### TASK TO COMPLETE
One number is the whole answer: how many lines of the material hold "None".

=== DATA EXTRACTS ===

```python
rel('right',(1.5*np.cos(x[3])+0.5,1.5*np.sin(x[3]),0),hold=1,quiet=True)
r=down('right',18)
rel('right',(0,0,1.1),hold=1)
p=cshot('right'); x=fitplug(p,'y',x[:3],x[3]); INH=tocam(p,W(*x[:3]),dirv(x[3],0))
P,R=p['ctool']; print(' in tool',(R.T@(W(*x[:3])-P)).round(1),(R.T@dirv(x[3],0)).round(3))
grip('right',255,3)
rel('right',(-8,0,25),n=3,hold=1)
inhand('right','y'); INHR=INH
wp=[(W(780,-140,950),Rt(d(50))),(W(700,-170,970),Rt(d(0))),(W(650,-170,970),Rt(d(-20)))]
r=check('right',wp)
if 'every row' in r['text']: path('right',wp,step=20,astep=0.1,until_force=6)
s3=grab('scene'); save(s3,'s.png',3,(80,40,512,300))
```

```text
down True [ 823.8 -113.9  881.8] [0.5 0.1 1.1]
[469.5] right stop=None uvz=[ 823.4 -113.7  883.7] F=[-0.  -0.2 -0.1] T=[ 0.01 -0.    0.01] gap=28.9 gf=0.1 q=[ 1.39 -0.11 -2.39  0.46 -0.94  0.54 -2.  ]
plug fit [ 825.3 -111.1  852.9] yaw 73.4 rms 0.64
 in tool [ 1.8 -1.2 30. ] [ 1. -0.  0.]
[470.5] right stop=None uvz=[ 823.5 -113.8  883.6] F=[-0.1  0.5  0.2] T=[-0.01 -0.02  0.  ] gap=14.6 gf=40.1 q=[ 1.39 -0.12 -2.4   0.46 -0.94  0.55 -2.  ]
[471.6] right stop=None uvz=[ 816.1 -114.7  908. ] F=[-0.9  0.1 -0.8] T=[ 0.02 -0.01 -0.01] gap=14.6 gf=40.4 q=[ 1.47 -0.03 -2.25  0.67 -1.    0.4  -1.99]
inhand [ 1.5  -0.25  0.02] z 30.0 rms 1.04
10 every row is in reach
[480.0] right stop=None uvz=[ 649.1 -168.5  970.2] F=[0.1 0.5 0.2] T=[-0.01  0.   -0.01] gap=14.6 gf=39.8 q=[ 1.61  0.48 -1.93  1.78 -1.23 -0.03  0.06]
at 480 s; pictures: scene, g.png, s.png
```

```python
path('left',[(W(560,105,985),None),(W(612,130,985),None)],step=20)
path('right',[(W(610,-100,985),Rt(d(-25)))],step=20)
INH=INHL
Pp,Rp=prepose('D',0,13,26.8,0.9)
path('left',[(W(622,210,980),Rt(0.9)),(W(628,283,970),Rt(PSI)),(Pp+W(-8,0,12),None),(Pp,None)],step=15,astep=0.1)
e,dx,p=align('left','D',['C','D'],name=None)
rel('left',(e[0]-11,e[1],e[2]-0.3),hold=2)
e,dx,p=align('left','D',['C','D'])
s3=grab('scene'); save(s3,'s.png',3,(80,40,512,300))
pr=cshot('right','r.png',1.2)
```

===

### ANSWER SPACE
7